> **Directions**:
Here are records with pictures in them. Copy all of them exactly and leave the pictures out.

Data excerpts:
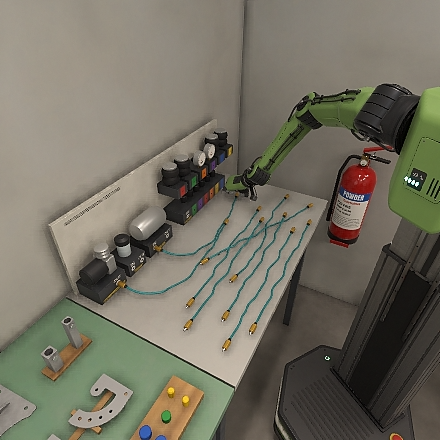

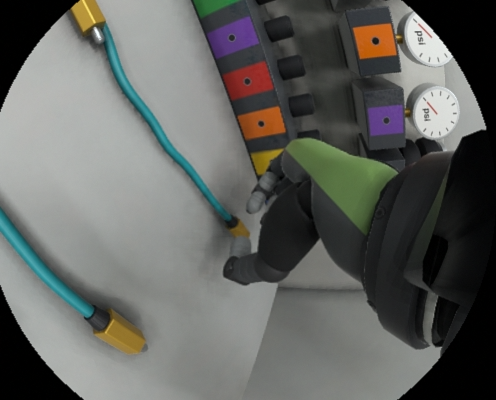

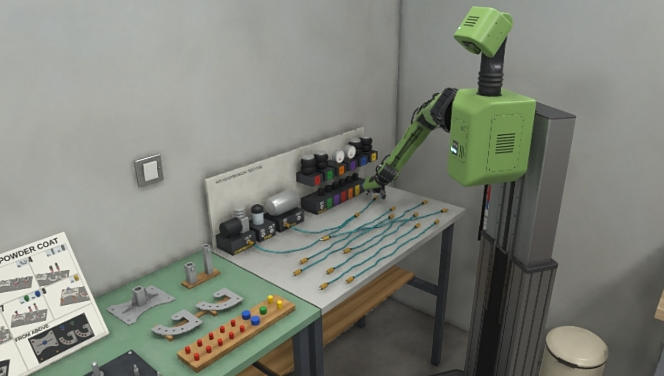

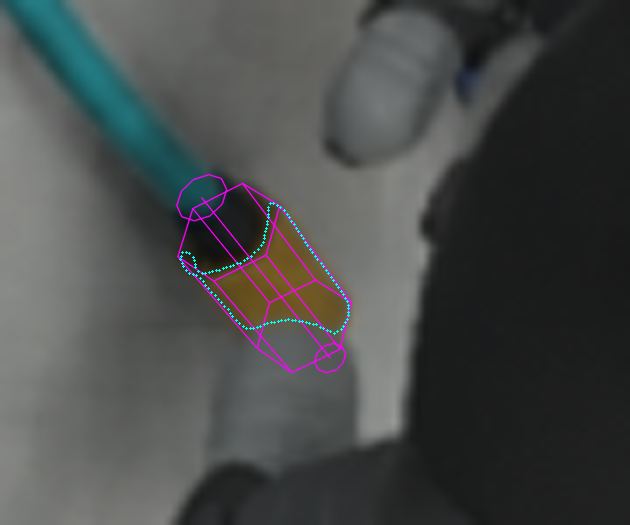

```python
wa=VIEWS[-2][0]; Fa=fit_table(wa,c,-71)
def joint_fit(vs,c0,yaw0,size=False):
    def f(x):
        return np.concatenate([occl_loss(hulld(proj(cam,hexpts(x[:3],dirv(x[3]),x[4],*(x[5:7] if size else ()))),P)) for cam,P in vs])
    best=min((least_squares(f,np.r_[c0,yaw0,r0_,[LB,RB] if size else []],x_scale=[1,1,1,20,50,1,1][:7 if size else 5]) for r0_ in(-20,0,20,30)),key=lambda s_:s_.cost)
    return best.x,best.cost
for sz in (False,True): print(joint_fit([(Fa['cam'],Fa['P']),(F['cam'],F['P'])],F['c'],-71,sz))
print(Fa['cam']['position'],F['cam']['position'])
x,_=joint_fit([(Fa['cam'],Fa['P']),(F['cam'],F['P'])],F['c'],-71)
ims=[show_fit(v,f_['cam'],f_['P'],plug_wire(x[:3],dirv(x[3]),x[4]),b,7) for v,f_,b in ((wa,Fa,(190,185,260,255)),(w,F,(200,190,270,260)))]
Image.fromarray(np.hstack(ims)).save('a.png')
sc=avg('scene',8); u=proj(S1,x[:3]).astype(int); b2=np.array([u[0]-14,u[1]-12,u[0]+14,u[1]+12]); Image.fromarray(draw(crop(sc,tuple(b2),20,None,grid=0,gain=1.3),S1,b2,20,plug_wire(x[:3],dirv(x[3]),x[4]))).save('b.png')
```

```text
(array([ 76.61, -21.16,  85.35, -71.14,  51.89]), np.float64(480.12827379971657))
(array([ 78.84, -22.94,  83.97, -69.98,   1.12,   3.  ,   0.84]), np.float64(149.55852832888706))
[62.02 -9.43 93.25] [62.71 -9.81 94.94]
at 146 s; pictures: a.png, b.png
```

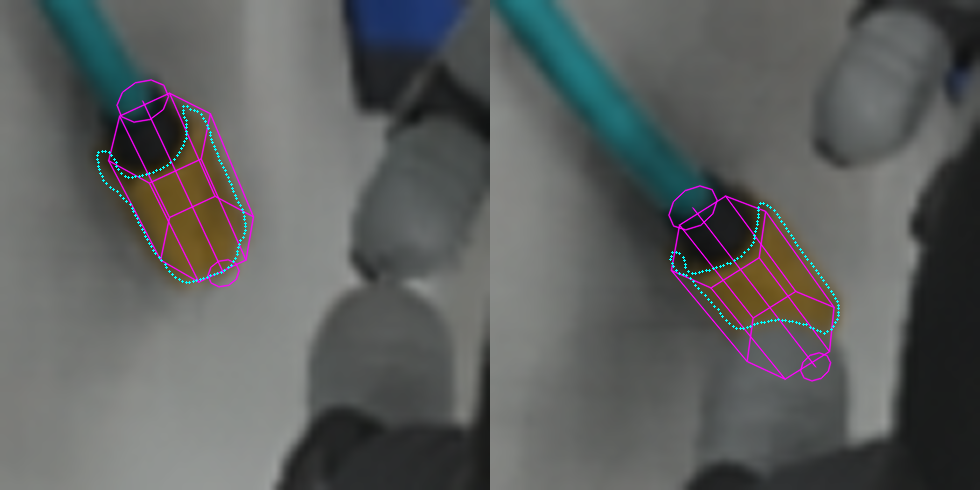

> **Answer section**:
```python
wa=VIEWS[-2][0]; Fa=fit_table(wa,c,-71)
def joint_fit(vs,c0,yaw0,size=False):
    def f(x):
        return np.concatenate([occl_loss(hulld(proj(cam,hexpts(x[:3],dirv(x[3]),x[4],*(x[5:7] if size else ()))),P)) for cam,P in vs])
    best=min((least_squares(f,np.r_[c0,yaw0,r0_,[LB,RB] if size else []],x_scale=[1,1,1,20,50,1,1][:7 if size else 5]) for r0_ in(-20,0,20,30)),key=lambda s_:s_.cost)
    return best.x,best.cost
for sz in (False,True): print(joint_fit([(Fa['cam'],Fa['P']),(F['cam'],F['P'])],F['c'],-71,sz))
print(Fa['cam']['position'],F['cam']['position'])
x,_=joint_fit([(Fa['cam'],Fa['P']),(F['cam'],F['P'])],F['c'],-71)
ims=[show_fit(v,f_['cam'],f_['P'],plug_wire(x[:3],dirv(x[3]),x[4]),b,7) for v,f_,b in ((wa,Fa,(190,185,260,255)),(w,F,(200,190,270,260)))]
Image.fromarray(np.hstack(ims)).save('a.png')
sc=avg('scene',8); u=proj(S1,x[:3]).astype(int); b2=np.array([u[0]-14,u[1]-12,u[0]+14,u[1]+12]); Image.fromarray(draw(crop(sc,tuple(b2),20,None,grid=0,gain=1.3),S1,b2,20,plug_wire(x[:3],dirv(x[3]),x[4]))).save('b.png')
```

```text
(array([ 76.61, -21.16,  85.35, -71.14,  51.89]), np.float64(480.12827379971657))
(array([ 78.84, -22.94,  83.97, -69.98,   1.12,   3.  ,   0.84]), np.float64(149.55852832888706))
[62.02 -9.43 93.25] [62.71 -9.81 94.94]
at 146 s; pictures: a.png, b.png
```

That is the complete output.